La stabilité de l’Europe, qui semblait une évidence, est révolue. Avec les guerres aux frontières, l’effondrement du libre-échange mondial et les grandes puissances qui utilisent l’interdépendance économique comme une arme : le continent est sous pression. « Les investisseurs doivent naviguer dans un monde devenu plus imprévisible. »
Haroon Sheikh, professeur et scientifique néerlandais, dressait un tableau sombre du Vieux Continent lors du Fondsevent, un événement organisé cette semaine par Investment Officer.
La fin d’une ère favorable
Depuis la chute du mur de Berlin, la résilience et la prospérité de l’Europe se sont accrues pendant des décennies. Les valeurs démocratiques semblaient inaltérables. Mais la situation s’est inversée en peu de temps, a démontré M. Sheikh. Les marchés financiers et les cadres politiques sont encore paramétrés sur l’ancienne réalité, où la géopolitique ne constituait pas une menace sérieuse. « En conséquence, nous ne disposons pas des ressources nécessaires pour comprendre ce qui nous attend », a déclaré le professeur.

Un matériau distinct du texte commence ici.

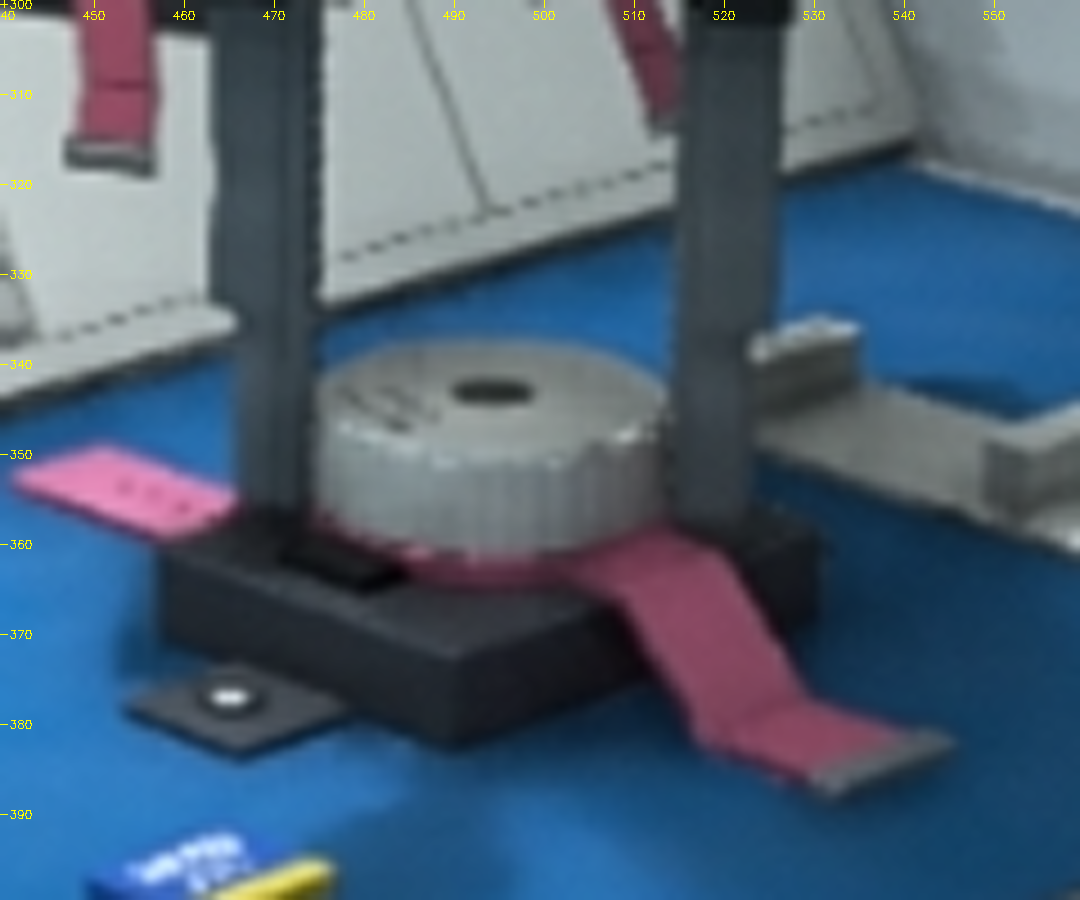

Les risques sont nombreux. La guerre en Ukraine et le conflit au Moyen-Orient rapprochent l’instabilité. Dans le même temps, l’époque du libre-échange est en train de se terminer. Le protectionnisme, les sanctions et le découplage stratégique sont la nouvelle réalité. À titre d’exemple, M. Sheikh a cité les droits de douane imposés par Donald Trump, la rupture des chaînes de création valeur par la Chine et la menace de la Russie de fermer son robinet de gaz. « Tout ce qui relevait autrefois du libre-échange est désormais utilisé comme une arme pour faire pression sur d’autres pays. »
L’évolution des rapports de force
Selon M. Sheikh, l’ordre mondial est en train de se fragmenter. Alors que dans les années 1990, les États-Unis étaient la seule superpuissance, il y en a aujourd’hui « au moins cinq ». Selon un rapport du groupe de réflexion australien ASPI, la Chine est devenue un acteur dominant sur le plan économique et occupe la première place dans 57 des 64 technologies clés. Les États-Unis dominent les autres. La Russie n’est pas une grande puissance économique, mais elle dispose de capacités de sabotage qui perturbent déjà l’OTAN. Pendant ce temps, l’Inde tente de tirer profit de l’évolution des rapports de force.

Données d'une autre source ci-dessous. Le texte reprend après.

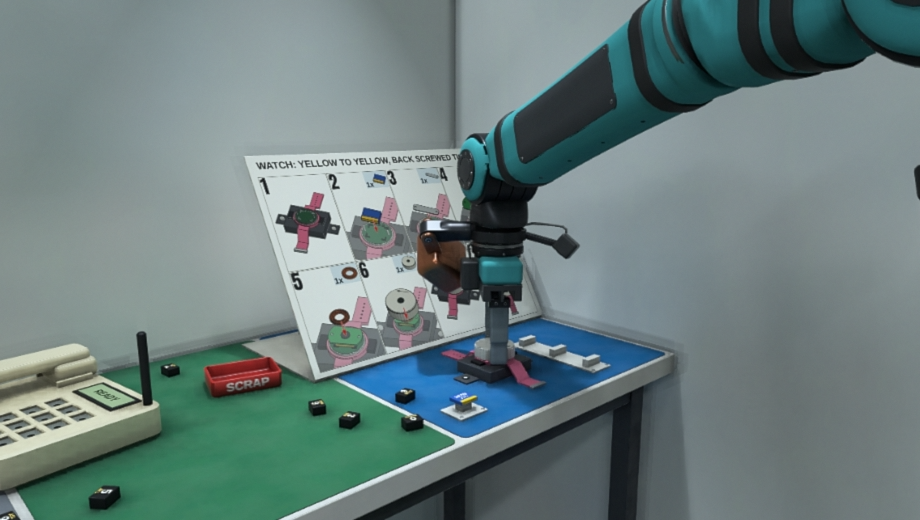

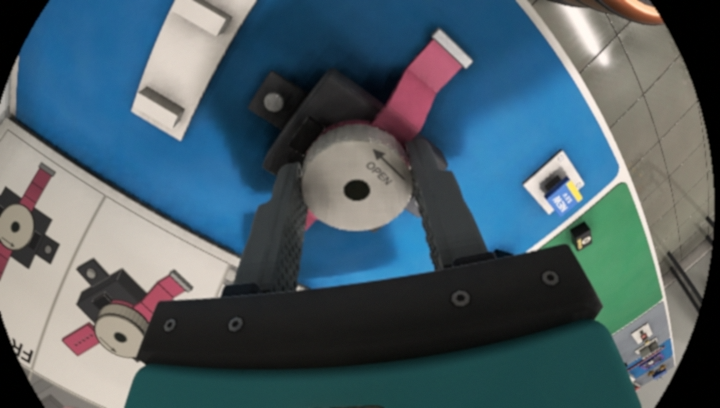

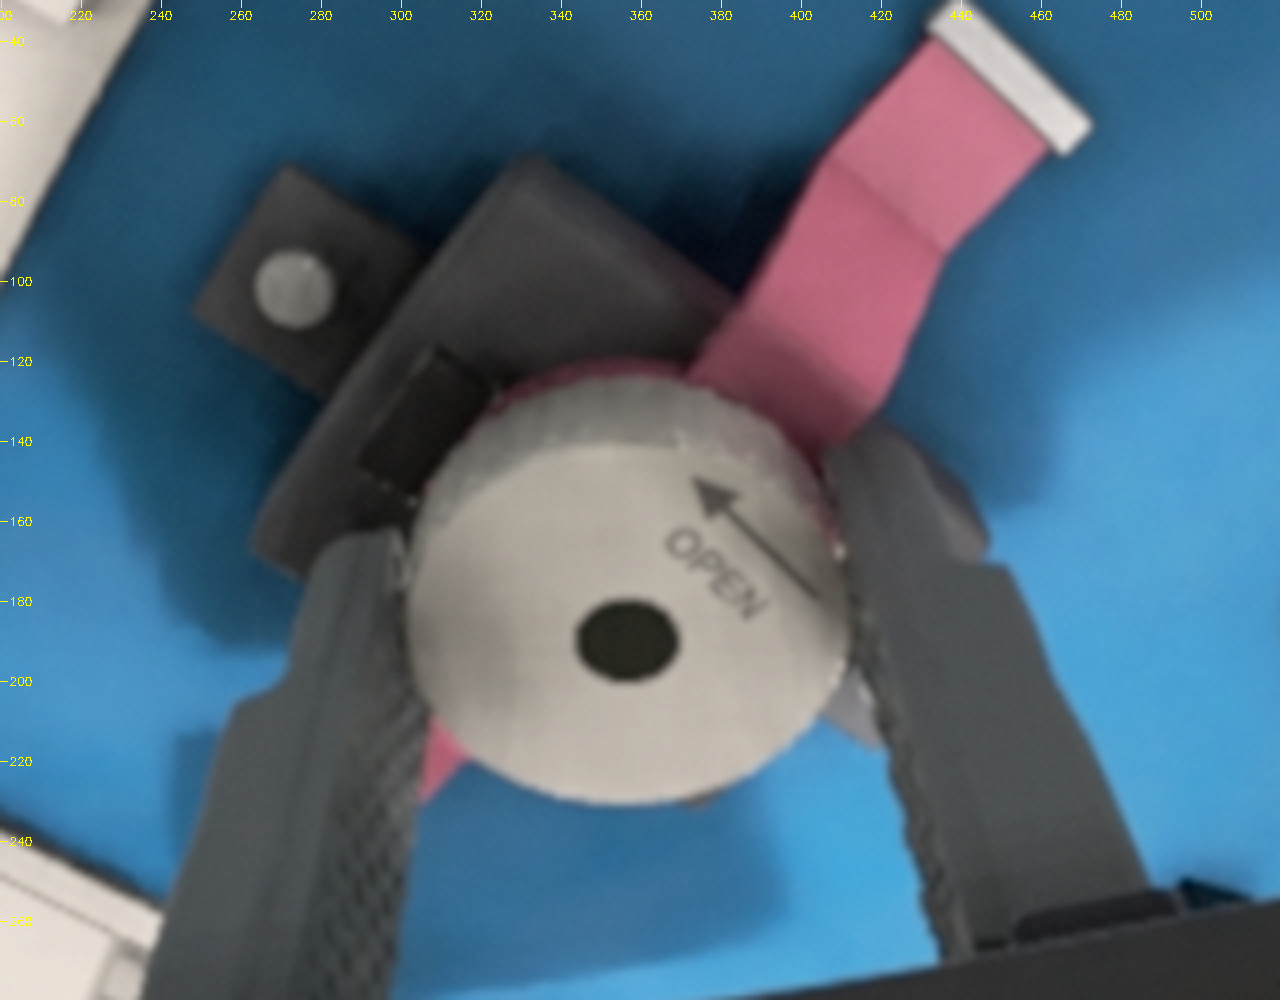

L’Europe est pour le moment simple spectatrice de ces changements. « La grande question est de savoir comment le continent va résister », a déclaré M. Sheikh. Il estime qu’il est réaliste de penser que les États-Unis ne fourniront plus automatiquement leur soutien. « Dans certains domaines, les États-Unis nous considéreront même comme un ennemi. Nous devons vraiment en tenir compte. »
Les dépendances asymétriques rendent les chaînes d’approvisionnement vulnérables et augmentent la probabilité de perturbations soudaines. De plus, des sanctions ou des tensions géopolitiques peuvent bloquer les marchés du jour au lendemain. « Il est important de ne pas abandonner certains secteurs trop rapidement, a déclaré Haroon Sheikh. Même si l’Europe est à la traîne, nous devons continuer à investir pour au moins rattraper les premiers. Sinon, nous serons bientôt complètement dépendants des autres. »
M. Sheikh ne fait pas de prédictions sur l’avenir. Il s’attend toutefois à ce que la situation se détériore considérablement avant de s’améliorer. « La bataille entre les grandes puissances ne fait que commencer. La Russie se prépare à la confrontation ; les États-Unis et la Chine sont déjà diamétralement opposés. L’Europe reste à l’écart, nous sommes dans une position extrêmement faible. »
C’est précisément ce qui rend les choses plus difficiles pour les investisseurs. Naviguer dans un monde moins prévisible et plus risqué nécessite une réévaluation de la géopolitique et des secteurs stratégiques. La sécurité et la stabilité évidentes des dernières décennies sont révolues, conclut M. Sheikh.